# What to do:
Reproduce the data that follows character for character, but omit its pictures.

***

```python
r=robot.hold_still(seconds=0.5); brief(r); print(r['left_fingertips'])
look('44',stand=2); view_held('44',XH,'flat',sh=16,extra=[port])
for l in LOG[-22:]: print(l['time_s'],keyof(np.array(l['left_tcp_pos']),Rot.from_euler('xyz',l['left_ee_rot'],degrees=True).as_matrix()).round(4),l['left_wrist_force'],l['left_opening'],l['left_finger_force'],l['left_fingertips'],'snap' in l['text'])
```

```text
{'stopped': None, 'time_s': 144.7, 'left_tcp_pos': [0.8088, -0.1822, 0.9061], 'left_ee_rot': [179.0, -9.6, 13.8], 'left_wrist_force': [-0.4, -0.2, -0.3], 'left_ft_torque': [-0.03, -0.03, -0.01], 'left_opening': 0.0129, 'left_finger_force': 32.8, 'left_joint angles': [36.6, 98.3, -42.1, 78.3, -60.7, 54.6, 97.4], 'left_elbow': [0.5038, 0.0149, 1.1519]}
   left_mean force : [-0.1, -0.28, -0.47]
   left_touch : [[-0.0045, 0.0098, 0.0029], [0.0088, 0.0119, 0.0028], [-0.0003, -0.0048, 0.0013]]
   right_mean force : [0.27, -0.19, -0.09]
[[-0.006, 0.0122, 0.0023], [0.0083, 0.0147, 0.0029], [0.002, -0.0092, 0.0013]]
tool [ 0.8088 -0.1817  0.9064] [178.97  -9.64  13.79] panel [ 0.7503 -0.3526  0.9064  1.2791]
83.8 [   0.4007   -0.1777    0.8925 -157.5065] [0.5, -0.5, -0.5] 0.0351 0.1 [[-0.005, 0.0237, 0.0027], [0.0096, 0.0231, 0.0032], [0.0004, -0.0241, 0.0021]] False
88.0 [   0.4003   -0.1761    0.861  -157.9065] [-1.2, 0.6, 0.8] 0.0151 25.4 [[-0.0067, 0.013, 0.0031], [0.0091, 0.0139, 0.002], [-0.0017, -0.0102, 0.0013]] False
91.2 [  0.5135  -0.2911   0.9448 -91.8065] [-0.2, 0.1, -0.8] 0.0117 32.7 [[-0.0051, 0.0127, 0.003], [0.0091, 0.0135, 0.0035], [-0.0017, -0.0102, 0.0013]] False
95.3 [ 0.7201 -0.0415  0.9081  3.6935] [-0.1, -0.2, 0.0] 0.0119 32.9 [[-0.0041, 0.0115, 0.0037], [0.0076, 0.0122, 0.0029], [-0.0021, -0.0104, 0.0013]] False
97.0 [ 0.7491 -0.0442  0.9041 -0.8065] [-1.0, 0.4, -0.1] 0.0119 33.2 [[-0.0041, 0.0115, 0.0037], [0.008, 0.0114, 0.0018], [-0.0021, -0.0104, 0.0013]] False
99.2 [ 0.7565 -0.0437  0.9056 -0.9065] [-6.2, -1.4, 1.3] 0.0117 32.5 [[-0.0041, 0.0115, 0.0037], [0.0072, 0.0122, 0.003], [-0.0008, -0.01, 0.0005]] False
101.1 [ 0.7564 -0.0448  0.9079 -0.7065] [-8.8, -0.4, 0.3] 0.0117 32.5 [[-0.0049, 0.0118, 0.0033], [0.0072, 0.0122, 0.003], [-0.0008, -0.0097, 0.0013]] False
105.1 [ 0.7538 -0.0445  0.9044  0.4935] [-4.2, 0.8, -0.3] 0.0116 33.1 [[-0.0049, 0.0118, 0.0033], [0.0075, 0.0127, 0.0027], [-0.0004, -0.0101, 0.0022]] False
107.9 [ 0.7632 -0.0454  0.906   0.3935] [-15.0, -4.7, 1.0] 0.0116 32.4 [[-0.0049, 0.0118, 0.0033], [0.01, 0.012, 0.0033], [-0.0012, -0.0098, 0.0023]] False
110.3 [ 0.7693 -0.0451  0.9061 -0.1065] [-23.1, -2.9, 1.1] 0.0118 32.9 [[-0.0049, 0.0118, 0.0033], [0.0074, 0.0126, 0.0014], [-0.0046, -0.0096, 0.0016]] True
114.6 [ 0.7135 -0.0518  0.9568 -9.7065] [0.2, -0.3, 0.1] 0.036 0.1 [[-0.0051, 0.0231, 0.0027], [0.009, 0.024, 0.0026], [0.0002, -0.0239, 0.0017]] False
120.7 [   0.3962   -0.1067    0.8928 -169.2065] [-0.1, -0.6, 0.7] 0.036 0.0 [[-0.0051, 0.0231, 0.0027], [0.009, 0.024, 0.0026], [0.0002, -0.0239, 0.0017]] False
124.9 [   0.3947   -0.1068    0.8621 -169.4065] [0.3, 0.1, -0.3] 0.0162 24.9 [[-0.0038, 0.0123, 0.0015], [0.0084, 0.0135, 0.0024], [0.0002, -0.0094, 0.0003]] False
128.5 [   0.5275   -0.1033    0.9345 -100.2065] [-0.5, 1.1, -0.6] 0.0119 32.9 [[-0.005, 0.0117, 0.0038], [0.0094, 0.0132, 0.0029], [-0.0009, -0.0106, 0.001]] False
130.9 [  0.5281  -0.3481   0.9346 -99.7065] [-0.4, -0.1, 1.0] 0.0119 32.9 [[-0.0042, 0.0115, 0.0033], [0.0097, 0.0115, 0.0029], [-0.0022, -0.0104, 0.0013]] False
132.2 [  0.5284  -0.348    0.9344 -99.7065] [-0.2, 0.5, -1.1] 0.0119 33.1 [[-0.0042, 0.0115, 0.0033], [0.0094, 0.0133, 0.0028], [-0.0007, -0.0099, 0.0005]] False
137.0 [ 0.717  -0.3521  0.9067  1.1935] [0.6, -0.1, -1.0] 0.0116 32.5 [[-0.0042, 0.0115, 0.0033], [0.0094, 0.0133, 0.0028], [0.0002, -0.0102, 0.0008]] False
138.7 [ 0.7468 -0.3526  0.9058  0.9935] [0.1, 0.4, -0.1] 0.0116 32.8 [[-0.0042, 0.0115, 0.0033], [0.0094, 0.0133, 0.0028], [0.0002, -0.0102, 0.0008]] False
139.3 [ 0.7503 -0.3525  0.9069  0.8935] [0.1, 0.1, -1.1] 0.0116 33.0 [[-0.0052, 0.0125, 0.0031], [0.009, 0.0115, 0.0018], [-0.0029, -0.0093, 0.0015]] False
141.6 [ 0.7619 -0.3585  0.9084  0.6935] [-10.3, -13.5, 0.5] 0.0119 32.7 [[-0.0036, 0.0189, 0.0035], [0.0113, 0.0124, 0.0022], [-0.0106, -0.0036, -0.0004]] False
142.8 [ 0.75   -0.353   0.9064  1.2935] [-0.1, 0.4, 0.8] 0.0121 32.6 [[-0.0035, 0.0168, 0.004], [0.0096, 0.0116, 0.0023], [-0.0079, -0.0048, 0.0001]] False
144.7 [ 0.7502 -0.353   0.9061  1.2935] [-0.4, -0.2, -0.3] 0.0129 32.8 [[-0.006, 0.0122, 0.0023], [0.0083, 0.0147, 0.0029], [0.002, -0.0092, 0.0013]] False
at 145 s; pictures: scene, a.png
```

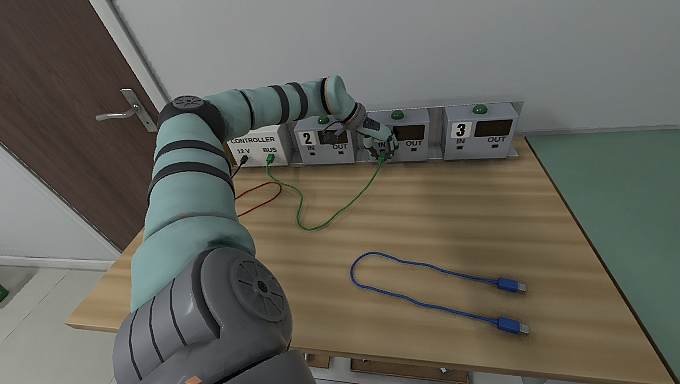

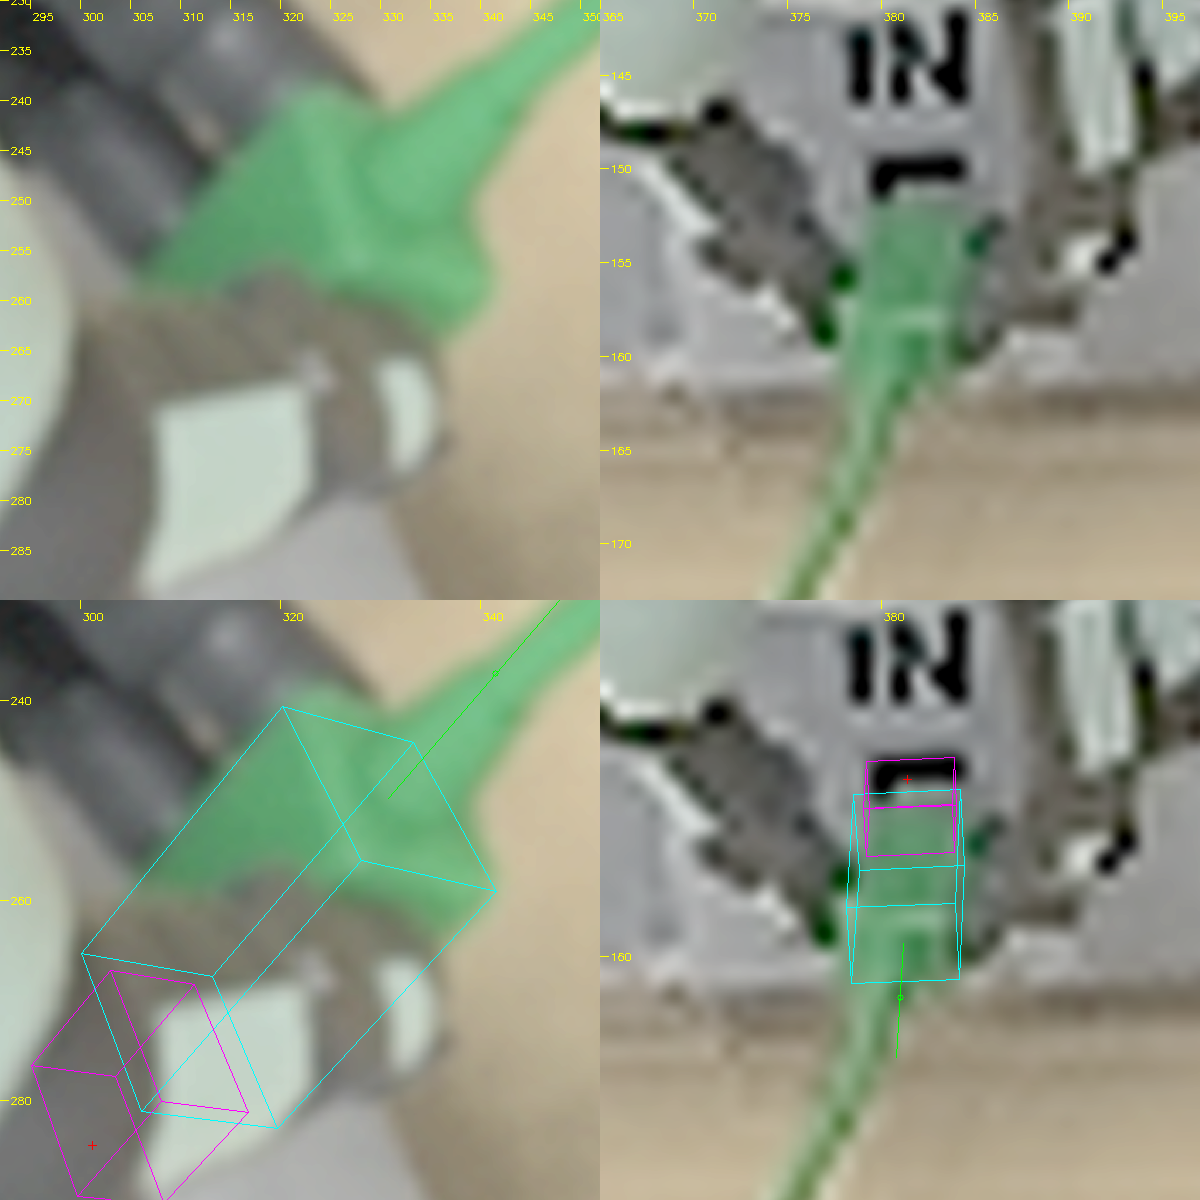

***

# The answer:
```python
r=robot.hold_still(seconds=0.5); brief(r); print(r['left_fingertips'])
look('44',stand=2); view_held('44',XH,'flat',sh=16,extra=[port])
for l in LOG[-22:]: print(l['time_s'],keyof(np.array(l['left_tcp_pos']),Rot.from_euler('xyz',l['left_ee_rot'],degrees=True).as_matrix()).round(4),l['left_wrist_force'],l['left_opening'],l['left_finger_force'],l['left_fingertips'],'snap' in l['text'])
```

```text
{'stopped': None, 'time_s': 144.7, 'left_tcp_pos': [0.8088, -0.1822, 0.9061], 'left_ee_rot': [179.0, -9.6, 13.8], 'left_wrist_force': [-0.4, -0.2, -0.3], 'left_ft_torque': [-0.03, -0.03, -0.01], 'left_opening': 0.0129, 'left_finger_force': 32.8, 'left_joint angles': [36.6, 98.3, -42.1, 78.3, -60.7, 54.6, 97.4], 'left_elbow': [0.5038, 0.0149, 1.1519]}
   left_mean force : [-0.1, -0.28, -0.47]
   left_touch : [[-0.0045, 0.0098, 0.0029], [0.0088, 0.0119, 0.0028], [-0.0003, -0.0048, 0.0013]]
   right_mean force : [0.27, -0.19, -0.09]
[[-0.006, 0.0122, 0.0023], [0.0083, 0.0147, 0.0029], [0.002, -0.0092, 0.0013]]
tool [ 0.8088 -0.1817  0.9064] [178.97  -9.64  13.79] panel [ 0.7503 -0.3526  0.9064  1.2791]
83.8 [   0.4007   -0.1777    0.8925 -157.5065] [0.5, -0.5, -0.5] 0.0351 0.1 [[-0.005, 0.0237, 0.0027], [0.0096, 0.0231, 0.0032], [0.0004, -0.0241, 0.0021]] False
88.0 [   0.4003   -0.1761    0.861  -157.9065] [-1.2, 0.6, 0.8] 0.0151 25.4 [[-0.0067, 0.013, 0.0031], [0.0091, 0.0139, 0.002], [-0.0017, -0.0102, 0.0013]] False
91.2 [  0.5135  -0.2911   0.9448 -91.8065] [-0.2, 0.1, -0.8] 0.0117 32.7 [[-0.0051, 0.0127, 0.003], [0.0091, 0.0135, 0.0035], [-0.0017, -0.0102, 0.0013]] False
95.3 [ 0.7201 -0.0415  0.9081  3.6935] [-0.1, -0.2, 0.0] 0.0119 32.9 [[-0.0041, 0.0115, 0.0037], [0.0076, 0.0122, 0.0029], [-0.0021, -0.0104, 0.0013]] False
97.0 [ 0.7491 -0.0442  0.9041 -0.8065] [-1.0, 0.4, -0.1] 0.0119 33.2 [[-0.0041, 0.0115, 0.0037], [0.008, 0.0114, 0.0018], [-0.0021, -0.0104, 0.0013]] False
99.2 [ 0.7565 -0.0437  0.9056 -0.9065] [-6.2, -1.4, 1.3] 0.0117 32.5 [[-0.0041, 0.0115, 0.0037], [0.0072, 0.0122, 0.003], [-0.0008, -0.01, 0.0005]] False
101.1 [ 0.7564 -0.0448  0.9079 -0.7065] [-8.8, -0.4, 0.3] 0.0117 32.5 [[-0.0049, 0.0118, 0.0033], [0.0072, 0.0122, 0.003], [-0.0008, -0.0097, 0.0013]] False
105.1 [ 0.7538 -0.0445  0.9044  0.4935] [-4.2, 0.8, -0.3] 0.0116 33.1 [[-0.0049, 0.0118, 0.0033], [0.0075, 0.0127, 0.0027], [-0.0004, -0.0101, 0.0022]] False
107.9 [ 0.7632 -0.0454  0.906   0.3935] [-15.0, -4.7, 1.0] 0.0116 32.4 [[-0.0049, 0.0118, 0.0033], [0.01, 0.012, 0.0033], [-0.0012, -0.0098, 0.0023]] False
110.3 [ 0.7693 -0.0451  0.9061 -0.1065] [-23.1, -2.9, 1.1] 0.0118 32.9 [[-0.0049, 0.0118, 0.0033], [0.0074, 0.0126, 0.0014], [-0.0046, -0.0096, 0.0016]] True
114.6 [ 0.7135 -0.0518  0.9568 -9.7065] [0.2, -0.3, 0.1] 0.036 0.1 [[-0.0051, 0.0231, 0.0027], [0.009, 0.024, 0.0026], [0.0002, -0.0239, 0.0017]] False
120.7 [   0.3962   -0.1067    0.8928 -169.2065] [-0.1, -0.6, 0.7] 0.036 0.0 [[-0.0051, 0.0231, 0.0027], [0.009, 0.024, 0.0026], [0.0002, -0.0239, 0.0017]] False
124.9 [   0.3947   -0.1068    0.8621 -169.4065] [0.3, 0.1, -0.3] 0.0162 24.9 [[-0.0038, 0.0123, 0.0015], [0.0084, 0.0135, 0.0024], [0.0002, -0.0094, 0.0003]] False
128.5 [   0.5275   -0.1033    0.9345 -100.2065] [-0.5, 1.1, -0.6] 0.0119 32.9 [[-0.005, 0.0117, 0.0038], [0.0094, 0.0132, 0.0029], [-0.0009, -0.0106, 0.001]] False
130.9 [  0.5281  -0.3481   0.9346 -99.7065] [-0.4, -0.1, 1.0] 0.0119 32.9 [[-0.0042, 0.0115, 0.0033], [0.0097, 0.0115, 0.0029], [-0.0022, -0.0104, 0.0013]] False
132.2 [  0.5284  -0.348    0.9344 -99.7065] [-0.2, 0.5, -1.1] 0.0119 33.1 [[-0.0042, 0.0115, 0.0033], [0.0094, 0.0133, 0.0028], [-0.0007, -0.0099, 0.0005]] False
137.0 [ 0.717  -0.3521  0.9067  1.1935] [0.6, -0.1, -1.0] 0.0116 32.5 [[-0.0042, 0.0115, 0.0033], [0.0094, 0.0133, 0.0028], [0.0002, -0.0102, 0.0008]] False
138.7 [ 0.7468 -0.3526  0.9058  0.9935] [0.1, 0.4, -0.1] 0.0116 32.8 [[-0.0042, 0.0115, 0.0033], [0.0094, 0.0133, 0.0028], [0.0002, -0.0102, 0.0008]] False
139.3 [ 0.7503 -0.3525  0.9069  0.8935] [0.1, 0.1, -1.1] 0.0116 33.0 [[-0.0052, 0.0125, 0.0031], [0.009, 0.0115, 0.0018], [-0.0029, -0.0093, 0.0015]] False
141.6 [ 0.7619 -0.3585  0.9084  0.6935] [-10.3, -13.5, 0.5] 0.0119 32.7 [[-0.0036, 0.0189, 0.0035], [0.0113, 0.0124, 0.0022], [-0.0106, -0.0036, -0.0004]] False
142.8 [ 0.75   -0.353   0.9064  1.2935] [-0.1, 0.4, 0.8] 0.0121 32.6 [[-0.0035, 0.0168, 0.004], [0.0096, 0.0116, 0.0023], [-0.0079, -0.0048, 0.0001]] False
144.7 [ 0.7502 -0.353   0.9061  1.2935] [-0.4, -0.2, -0.3] 0.0129 32.8 [[-0.006, 0.0122, 0.0023], [0.0083, 0.0147, 0.0029], [0.002, -0.0092, 0.0013]] False
at 145 s; pictures: scene, a.png
```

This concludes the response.